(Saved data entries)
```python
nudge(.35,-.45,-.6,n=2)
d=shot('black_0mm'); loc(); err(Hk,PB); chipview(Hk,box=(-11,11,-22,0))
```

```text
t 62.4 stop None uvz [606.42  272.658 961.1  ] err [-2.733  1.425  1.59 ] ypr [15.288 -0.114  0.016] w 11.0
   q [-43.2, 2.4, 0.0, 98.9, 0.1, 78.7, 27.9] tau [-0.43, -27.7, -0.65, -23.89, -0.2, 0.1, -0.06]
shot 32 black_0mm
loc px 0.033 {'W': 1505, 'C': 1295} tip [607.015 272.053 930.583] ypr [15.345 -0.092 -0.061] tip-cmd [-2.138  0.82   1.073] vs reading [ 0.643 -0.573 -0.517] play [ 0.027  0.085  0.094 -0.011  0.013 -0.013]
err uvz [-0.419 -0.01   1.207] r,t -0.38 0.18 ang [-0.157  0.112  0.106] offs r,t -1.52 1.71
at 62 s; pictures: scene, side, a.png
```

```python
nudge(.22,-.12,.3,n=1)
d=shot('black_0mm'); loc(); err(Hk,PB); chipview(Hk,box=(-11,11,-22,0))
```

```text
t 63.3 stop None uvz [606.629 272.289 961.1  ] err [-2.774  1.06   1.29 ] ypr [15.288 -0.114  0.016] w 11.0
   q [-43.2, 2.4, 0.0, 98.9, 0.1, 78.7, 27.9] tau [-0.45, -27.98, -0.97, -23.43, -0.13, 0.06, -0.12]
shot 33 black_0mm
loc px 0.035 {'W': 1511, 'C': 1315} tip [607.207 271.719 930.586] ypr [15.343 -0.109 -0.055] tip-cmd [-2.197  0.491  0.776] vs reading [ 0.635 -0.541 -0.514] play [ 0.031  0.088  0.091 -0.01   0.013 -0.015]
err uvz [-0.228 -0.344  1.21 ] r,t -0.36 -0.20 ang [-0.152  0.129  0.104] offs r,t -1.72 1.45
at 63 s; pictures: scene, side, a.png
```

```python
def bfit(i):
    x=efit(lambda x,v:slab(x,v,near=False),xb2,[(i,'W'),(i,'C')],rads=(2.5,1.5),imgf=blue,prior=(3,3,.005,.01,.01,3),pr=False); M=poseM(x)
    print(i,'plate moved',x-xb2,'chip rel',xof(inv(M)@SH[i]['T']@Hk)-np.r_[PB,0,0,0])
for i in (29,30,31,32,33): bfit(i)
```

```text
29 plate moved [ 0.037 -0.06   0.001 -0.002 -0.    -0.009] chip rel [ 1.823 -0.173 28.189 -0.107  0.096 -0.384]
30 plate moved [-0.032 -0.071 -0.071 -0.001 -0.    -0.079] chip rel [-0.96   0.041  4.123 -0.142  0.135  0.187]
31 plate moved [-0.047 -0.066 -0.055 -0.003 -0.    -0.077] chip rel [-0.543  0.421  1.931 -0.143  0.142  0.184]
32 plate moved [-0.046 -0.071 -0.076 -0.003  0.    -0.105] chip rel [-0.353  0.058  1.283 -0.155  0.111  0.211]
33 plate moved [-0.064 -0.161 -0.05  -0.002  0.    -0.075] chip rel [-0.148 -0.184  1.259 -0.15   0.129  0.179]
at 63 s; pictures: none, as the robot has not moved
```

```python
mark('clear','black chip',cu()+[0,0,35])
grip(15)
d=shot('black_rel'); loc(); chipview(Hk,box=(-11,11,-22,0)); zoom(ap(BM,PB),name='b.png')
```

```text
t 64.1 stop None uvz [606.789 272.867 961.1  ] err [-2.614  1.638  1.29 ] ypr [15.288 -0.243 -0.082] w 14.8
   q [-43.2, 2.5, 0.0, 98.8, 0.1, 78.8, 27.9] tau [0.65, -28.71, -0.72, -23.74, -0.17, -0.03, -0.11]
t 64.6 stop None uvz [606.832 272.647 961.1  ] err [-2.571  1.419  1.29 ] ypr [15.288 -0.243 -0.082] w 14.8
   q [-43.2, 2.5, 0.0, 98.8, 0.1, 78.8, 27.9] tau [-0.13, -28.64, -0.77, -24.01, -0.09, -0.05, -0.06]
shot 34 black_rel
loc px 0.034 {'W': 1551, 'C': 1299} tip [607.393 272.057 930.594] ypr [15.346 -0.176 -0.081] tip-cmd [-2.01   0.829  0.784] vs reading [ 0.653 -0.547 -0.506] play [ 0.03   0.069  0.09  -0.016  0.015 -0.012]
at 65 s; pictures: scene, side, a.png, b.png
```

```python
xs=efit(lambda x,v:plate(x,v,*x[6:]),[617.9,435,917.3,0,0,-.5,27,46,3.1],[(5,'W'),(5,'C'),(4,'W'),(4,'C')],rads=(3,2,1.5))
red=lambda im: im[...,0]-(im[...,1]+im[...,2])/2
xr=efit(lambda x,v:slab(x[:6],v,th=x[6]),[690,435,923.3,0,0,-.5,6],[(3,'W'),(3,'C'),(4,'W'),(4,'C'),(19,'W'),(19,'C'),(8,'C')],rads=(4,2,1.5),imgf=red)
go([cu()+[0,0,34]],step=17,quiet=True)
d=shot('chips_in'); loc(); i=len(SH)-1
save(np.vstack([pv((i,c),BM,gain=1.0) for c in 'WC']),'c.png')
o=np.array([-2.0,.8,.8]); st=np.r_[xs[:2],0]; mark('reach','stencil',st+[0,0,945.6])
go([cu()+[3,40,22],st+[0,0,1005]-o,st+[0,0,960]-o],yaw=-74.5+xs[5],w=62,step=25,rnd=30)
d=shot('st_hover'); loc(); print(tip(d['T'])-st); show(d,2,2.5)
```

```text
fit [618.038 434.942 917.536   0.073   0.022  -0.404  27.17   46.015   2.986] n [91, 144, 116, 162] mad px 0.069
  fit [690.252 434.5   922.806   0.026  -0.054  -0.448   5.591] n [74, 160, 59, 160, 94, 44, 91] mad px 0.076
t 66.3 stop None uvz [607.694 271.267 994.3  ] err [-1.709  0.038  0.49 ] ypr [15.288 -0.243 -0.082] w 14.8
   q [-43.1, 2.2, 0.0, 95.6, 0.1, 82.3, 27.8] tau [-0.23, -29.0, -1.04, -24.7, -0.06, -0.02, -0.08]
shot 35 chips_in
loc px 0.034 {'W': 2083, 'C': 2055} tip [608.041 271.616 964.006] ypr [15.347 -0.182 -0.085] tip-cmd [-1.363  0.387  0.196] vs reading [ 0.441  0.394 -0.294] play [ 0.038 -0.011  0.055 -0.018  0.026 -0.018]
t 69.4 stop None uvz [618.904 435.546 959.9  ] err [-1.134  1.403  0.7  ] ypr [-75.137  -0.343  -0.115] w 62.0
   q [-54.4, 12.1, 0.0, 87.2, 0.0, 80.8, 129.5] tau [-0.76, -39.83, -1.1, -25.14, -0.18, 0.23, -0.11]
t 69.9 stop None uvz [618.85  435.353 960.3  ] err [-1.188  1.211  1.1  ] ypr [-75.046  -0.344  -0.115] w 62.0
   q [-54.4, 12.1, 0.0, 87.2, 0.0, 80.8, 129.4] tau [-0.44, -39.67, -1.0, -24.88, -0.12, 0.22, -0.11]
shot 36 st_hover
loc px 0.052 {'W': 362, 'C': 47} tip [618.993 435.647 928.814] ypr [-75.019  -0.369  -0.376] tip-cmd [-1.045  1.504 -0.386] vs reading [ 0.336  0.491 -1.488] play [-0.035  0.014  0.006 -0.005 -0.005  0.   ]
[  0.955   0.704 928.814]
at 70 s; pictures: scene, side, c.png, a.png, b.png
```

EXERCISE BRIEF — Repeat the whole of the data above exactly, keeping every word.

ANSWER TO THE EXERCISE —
```python
nudge(.35,-.45,-.6,n=2)
d=shot('black_0mm'); loc(); err(Hk,PB); chipview(Hk,box=(-11,11,-22,0))
```

```text
t 62.4 stop None uvz [606.42  272.658 961.1  ] err [-2.733  1.425  1.59 ] ypr [15.288 -0.114  0.016] w 11.0
   q [-43.2, 2.4, 0.0, 98.9, 0.1, 78.7, 27.9] tau [-0.43, -27.7, -0.65, -23.89, -0.2, 0.1, -0.06]
shot 32 black_0mm
loc px 0.033 {'W': 1505, 'C': 1295} tip [607.015 272.053 930.583] ypr [15.345 -0.092 -0.061] tip-cmd [-2.138  0.82   1.073] vs reading [ 0.643 -0.573 -0.517] play [ 0.027  0.085  0.094 -0.011  0.013 -0.013]
err uvz [-0.419 -0.01   1.207] r,t -0.38 0.18 ang [-0.157  0.112  0.106] offs r,t -1.52 1.71
at 62 s; pictures: scene, side, a.png
```

```python
nudge(.22,-.12,.3,n=1)
d=shot('black_0mm'); loc(); err(Hk,PB); chipview(Hk,box=(-11,11,-22,0))
```

```text
t 63.3 stop None uvz [606.629 272.289 961.1  ] err [-2.774  1.06   1.29 ] ypr [15.288 -0.114  0.016] w 11.0
   q [-43.2, 2.4, 0.0, 98.9, 0.1, 78.7, 27.9] tau [-0.45, -27.98, -0.97, -23.43, -0.13, 0.06, -0.12]
shot 33 black_0mm
loc px 0.035 {'W': 1511, 'C': 1315} tip [607.207 271.719 930.586] ypr [15.343 -0.109 -0.055] tip-cmd [-2.197  0.491  0.776] vs reading [ 0.635 -0.541 -0.514] play [ 0.031  0.088  0.091 -0.01   0.013 -0.015]
err uvz [-0.228 -0.344  1.21 ] r,t -0.36 -0.20 ang [-0.152  0.129  0.104] offs r,t -1.72 1.45
at 63 s; pictures: scene, side, a.png
```

```python
def bfit(i):
    x=efit(lambda x,v:slab(x,v,near=False),xb2,[(i,'W'),(i,'C')],rads=(2.5,1.5),imgf=blue,prior=(3,3,.005,.01,.01,3),pr=False); M=poseM(x)
    print(i,'plate moved',x-xb2,'chip rel',xof(inv(M)@SH[i]['T']@Hk)-np.r_[PB,0,0,0])
for i in (29,30,31,32,33): bfit(i)
```

```text
29 plate moved [ 0.037 -0.06   0.001 -0.002 -0.    -0.009] chip rel [ 1.823 -0.173 28.189 -0.107  0.096 -0.384]
30 plate moved [-0.032 -0.071 -0.071 -0.001 -0.    -0.079] chip rel [-0.96   0.041  4.123 -0.142  0.135  0.187]
31 plate moved [-0.047 -0.066 -0.055 -0.003 -0.    -0.077] chip rel [-0.543  0.421  1.931 -0.143  0.142  0.184]
32 plate moved [-0.046 -0.071 -0.076 -0.003  0.    -0.105] chip rel [-0.353  0.058  1.283 -0.155  0.111  0.211]
33 plate moved [-0.064 -0.161 -0.05  -0.002  0.    -0.075] chip rel [-0.148 -0.184  1.259 -0.15   0.129  0.179]
at 63 s; pictures: none, as the robot has not moved
```

```python
mark('clear','black chip',cu()+[0,0,35])
grip(15)
d=shot('black_rel'); loc(); chipview(Hk,box=(-11,11,-22,0)); zoom(ap(BM,PB),name='b.png')
```

```text
t 64.1 stop None uvz [606.789 272.867 961.1  ] err [-2.614  1.638  1.29 ] ypr [15.288 -0.243 -0.082] w 14.8
   q [-43.2, 2.5, 0.0, 98.8, 0.1, 78.8, 27.9] tau [0.65, -28.71, -0.72, -23.74, -0.17, -0.03, -0.11]
t 64.6 stop None uvz [606.832 272.647 961.1  ] err [-2.571  1.419  1.29 ] ypr [15.288 -0.243 -0.082] w 14.8
   q [-43.2, 2.5, 0.0, 98.8, 0.1, 78.8, 27.9] tau [-0.13, -28.64, -0.77, -24.01, -0.09, -0.05, -0.06]
shot 34 black_rel
loc px 0.034 {'W': 1551, 'C': 1299} tip [607.393 272.057 930.594] ypr [15.346 -0.176 -0.081] tip-cmd [-2.01   0.829  0.784] vs reading [ 0.653 -0.547 -0.506] play [ 0.03   0.069  0.09  -0.016  0.015 -0.012]
at 65 s; pictures: scene, side, a.png, b.png
```

```python
xs=efit(lambda x,v:plate(x,v,*x[6:]),[617.9,435,917.3,0,0,-.5,27,46,3.1],[(5,'W'),(5,'C'),(4,'W'),(4,'C')],rads=(3,2,1.5))
red=lambda im: im[...,0]-(im[...,1]+im[...,2])/2
xr=efit(lambda x,v:slab(x[:6],v,th=x[6]),[690,435,923.3,0,0,-.5,6],[(3,'W'),(3,'C'),(4,'W'),(4,'C'),(19,'W'),(19,'C'),(8,'C')],rads=(4,2,1.5),imgf=red)
go([cu()+[0,0,34]],step=17,quiet=True)
d=shot('chips_in'); loc(); i=len(SH)-1
save(np.vstack([pv((i,c),BM,gain=1.0) for c in 'WC']),'c.png')
o=np.array([-2.0,.8,.8]); st=np.r_[xs[:2],0]; mark('reach','stencil',st+[0,0,945.6])
go([cu()+[3,40,22],st+[0,0,1005]-o,st+[0,0,960]-o],yaw=-74.5+xs[5],w=62,step=25,rnd=30)
d=shot('st_hover'); loc(); print(tip(d['T'])-st); show(d,2,2.5)
```

```text
fit [618.038 434.942 917.536   0.073   0.022  -0.404  27.17   46.015   2.986] n [91, 144, 116, 162] mad px 0.069
  fit [690.252 434.5   922.806   0.026  -0.054  -0.448   5.591] n [74, 160, 59, 160, 94, 44, 91] mad px 0.076
t 66.3 stop None uvz [607.694 271.267 994.3  ] err [-1.709  0.038  0.49 ] ypr [15.288 -0.243 -0.082] w 14.8
   q [-43.1, 2.2, 0.0, 95.6, 0.1, 82.3, 27.8] tau [-0.23, -29.0, -1.04, -24.7, -0.06, -0.02, -0.08]
shot 35 chips_in
loc px 0.034 {'W': 2083, 'C': 2055} tip [608.041 271.616 964.006] ypr [15.347 -0.182 -0.085] tip-cmd [-1.363  0.387  0.196] vs reading [ 0.441  0.394 -0.294] play [ 0.038 -0.011  0.055 -0.018  0.026 -0.018]
t 69.4 stop None uvz [618.904 435.546 959.9  ] err [-1.134  1.403  0.7  ] ypr [-75.137  -0.343  -0.115] w 62.0
   q [-54.4, 12.1, 0.0, 87.2, 0.0, 80.8, 129.5] tau [-0.76, -39.83, -1.1, -25.14, -0.18, 0.23, -0.11]
t 69.9 stop None uvz [618.85  435.353 960.3  ] err [-1.188  1.211  1.1  ] ypr [-75.046  -0.344  -0.115] w 62.0
   q [-54.4, 12.1, 0.0, 87.2, 0.0, 80.8, 129.4] tau [-0.44, -39.67, -1.0, -24.88, -0.12, 0.22, -0.11]
shot 36 st_hover
loc px 0.052 {'W': 362, 'C': 47} tip [618.993 435.647 928.814] ypr [-75.019  -0.369  -0.376] tip-cmd [-1.045  1.504 -0.386] vs reading [ 0.336  0.491 -1.488] play [-0.035  0.014  0.006 -0.005 -0.005  0.   ]
[  0.955   0.704 928.814]
at 70 s; pictures: scene, side, c.png, a.png, b.png
```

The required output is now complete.